Let the axis of rotation coincide with the $z$ axis of a $x,y,z$ coordinated system, and let $P\in xy$ plane. Then

$$\boldsymbol \omega \times \bf{r} = \det\begin{bmatrix}\bf{\hat i} &\bf{\hat j}&\bf{\hat k} \\0&0&\omega\\r\cos\theta& r \sin\theta & 0\end{bmatrix}=\omega r \cos\theta \bf{\hat j} -\omega r \sin\theta \bf{\hat i}.$$

Where $\theta$ is the angle between $\bf r$ and the positive $x$ semi-axis. Clearly $|\boldsymbol \omega \times \bf{r} |=\omega r$. Moreover its direction is given by a $\pi/2$ rotation of $\bf r$, which corresponds to the description of $\bf v$. The rotation of $P$ about the axis describes a circumference. That's why actually $\bf v$ is tangent to the path of $P$, hence perpendicular to $\bf r$.

Answer 2

One minor problem with this question is that there may be several (ultimately equivalent) definitions of angular velocity and it is not clear from which you would like an answer to start from. So I'll pick a definition that seems the simplest to me and go from there.

Place your spatial origin at the rigid body's center of mass. Let $R(t)$ denote the time-dependent rotation matrix corresponding to your (constant) angular velocity vector $\omega$. Note that the matrix $\hat{\Omega}(t)=\dot{R}(t)R(t)^{-1}$ is antisymmetric because $R(t)^{-1}=R(t)^T$. Therefore there is a unique vector $\Omega(t)$ defined by the formula

$$\hat{\Omega}(t)v=\Omega(t)\times v,$$ where $v$ is an arbitrary vector. The definition of the angular velocity is $\omega=\Omega(t)$.

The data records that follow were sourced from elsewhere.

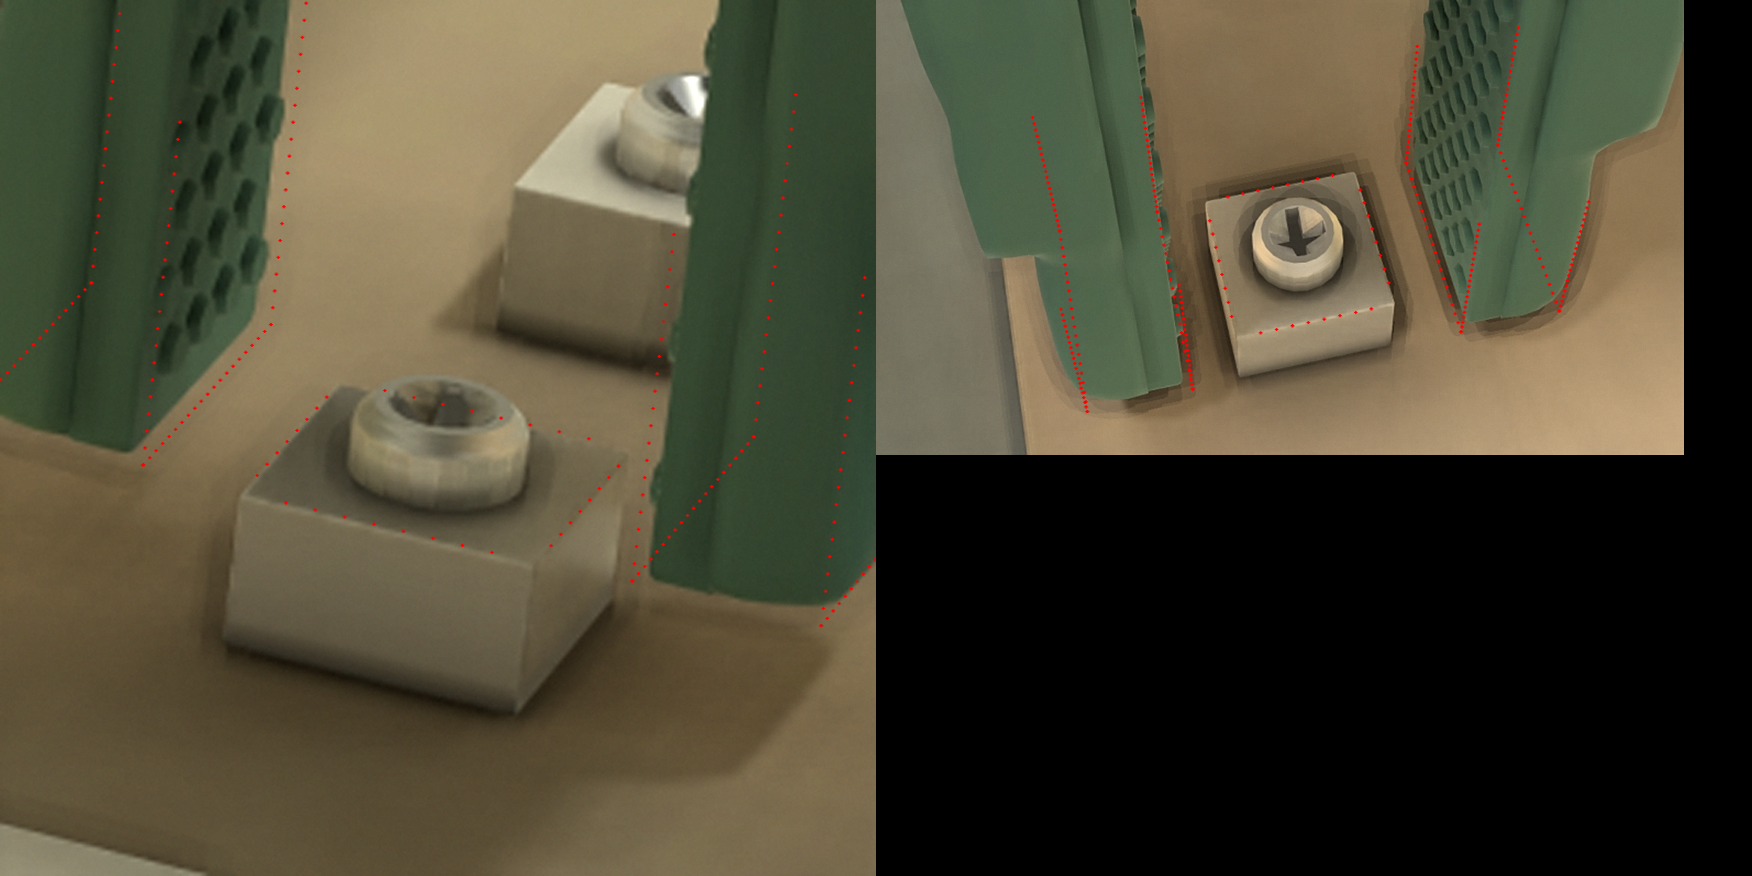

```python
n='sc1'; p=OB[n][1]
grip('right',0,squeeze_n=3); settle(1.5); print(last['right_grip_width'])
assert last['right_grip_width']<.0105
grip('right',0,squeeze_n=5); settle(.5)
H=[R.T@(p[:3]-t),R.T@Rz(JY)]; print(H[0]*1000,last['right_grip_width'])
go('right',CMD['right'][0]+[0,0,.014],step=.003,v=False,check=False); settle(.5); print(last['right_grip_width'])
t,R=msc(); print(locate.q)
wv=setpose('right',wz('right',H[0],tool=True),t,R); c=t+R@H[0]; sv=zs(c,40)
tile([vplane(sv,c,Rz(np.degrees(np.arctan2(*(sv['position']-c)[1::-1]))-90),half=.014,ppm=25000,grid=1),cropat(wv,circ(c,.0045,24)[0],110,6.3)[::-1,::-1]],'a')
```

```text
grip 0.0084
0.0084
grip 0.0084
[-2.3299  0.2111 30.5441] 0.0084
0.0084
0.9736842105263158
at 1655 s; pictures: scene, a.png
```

Given a point $\mathbf{r}$ within the rigid body at $t=0$, the subsequent evolution of that point as it is dragged along with the rigid body is given by $\mathbf{r}(t)=R(t)\mathbf{r}$. Therefore the velocity of the moving point is given by $$\dot{\mathbf{r}}(t)=\dot{R}(t)\mathbf{r}=\dot{R}(t)R(t)^{-1}\mathbf{r}(t).$$ But by the definition of angular velocity given above, $\dot{R}(t)R(t)^{-1}\mathbf{r}(t)=\omega\times\mathbf{r}(t)$, which proves (1). I can't say I understand (2) entirely.